At about 8 a.m., Khaled Abu Mahmid, a middle-aged attorney clad in a plain black suit, stood on a neighbor’s balcony and surveyed the ruins of the home he’d built just on the Palestinian side of the road-acting-as-fence, in the small town of Darsalah.

Until Monday morning, he resided in the four-story dwelling with his wife and four children, one of whom is a married son who lived in the multi-family unit with his own wife and three young children.

Abu Mahmid, a West Bank Palestinian, held to a lawyerly argument. “The Israeli high court’s decision to destroy the home is not a legal decision. It is political, because the home was built in 2008, before the security road was built.”

His home was in Area B, which, following Oslo, is under Palestinian civil control and joint Israeli-Palestinian security control. Area C, 61 percent of the West Bank, is fully under Israeli control.

Nobody—not Abu Mahmid, not the Israeli representatives—mentioned the fact that the Palestinian Authority, the undisputed sovereign of Area A, and the civilian authority in Area B, had no role in Israel’s internal debate about the right of the buildings to stand.

Whenever Abu Mahmid’s home was built, no one disputes one thing: the buildings demolished on Monday are interspersed among other preexisting buildings unquestionably built prior to 2011, at equal distance from the security road, and their continued presence does not, apparently, constitute a substantial threat.

Accompanying Abu Mahmid was Khaled el-Khatib, the mayor of Darsalah, a town located in Bethlehem’s administrative district, who said “we gave them the approval to build, through the Palestinian local government.”

It is almost impossible for Palestinian residents of east Jerusalem to receive building authorizations from Jerusalem city hall.

Speaking to the Israeli daily Haaretz, Aviv Tatarsky, a researcher for the left-wing Ir Amim advocacy group, said “residents who didn't want to build without a permit sought a creative solution and were granted construction permits from the Palestinian Authority to build in areas A and B, where Israel has no authority concerning construction plans.”

Israel’s “insistence to prevent this solution is a very cruel act,” he added.

Asked where he would sleep that night, Abu Mahmid glanced at the rubble and turned away, for once overcome.

For Jamal Darawy, chairman of the Bethlehem district’s eastern sector, “The main reason for demolishing is to weaken the Palestinian Authority, to show the world that we are not good enough to have a state.”

He scoffed at the contention the Sur Baher homes posed a threat to Israeli security as “a fake reason,” pointing out that Arabs live on both sides of the security road, and Israelis, in any event, remain free to “continue guarding with their cameras and their border police units.”

“Actually,” he said, “these homes are no danger to any Jews or Israelis or any human being.”

No terror attacks have originated in Wadi Hummus.
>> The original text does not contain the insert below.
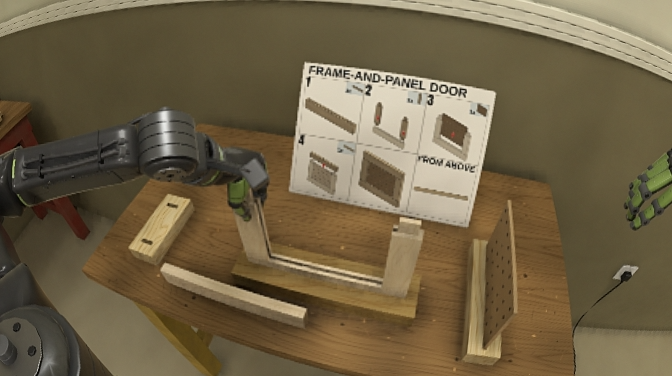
Asked why the homes in the neighborhood were judged a security threat, military police spokesman Baruch Honig said “the state of Israel does not wait for a terror attack to take place before acting.”

At about 7 p.m., Nizar Amer, the acting spokesman for Israel’s foreign ministry, tweeted that “Israel has the full right to demolish the illegal buildings adjacent to the security fence in Sur Baher. This was carried out following a High Court of Justice ruling that these constructions constitute a security danger to Israeli civilians. This is a deliberate provocation by the Palestinian Authority. Those who knowingly built illegal houses took the law into their own hands.”

About an hour later, a video started making the rounds of Israeli and Palestinian WhatsApp groups, showing an Israeli Border Police officer embracing a soldier, turning around for a smiling selfie and exulting “mazal tov!” as, behind them, an unfinished multi-story building in Wadi Hummus was detonated, neatly crumpling floor by floor.

The video was taken at 7:30 p.m., police spokesman Honig said, and was “congratulatory at the conclusion of a 17-hour operation in intense heat.”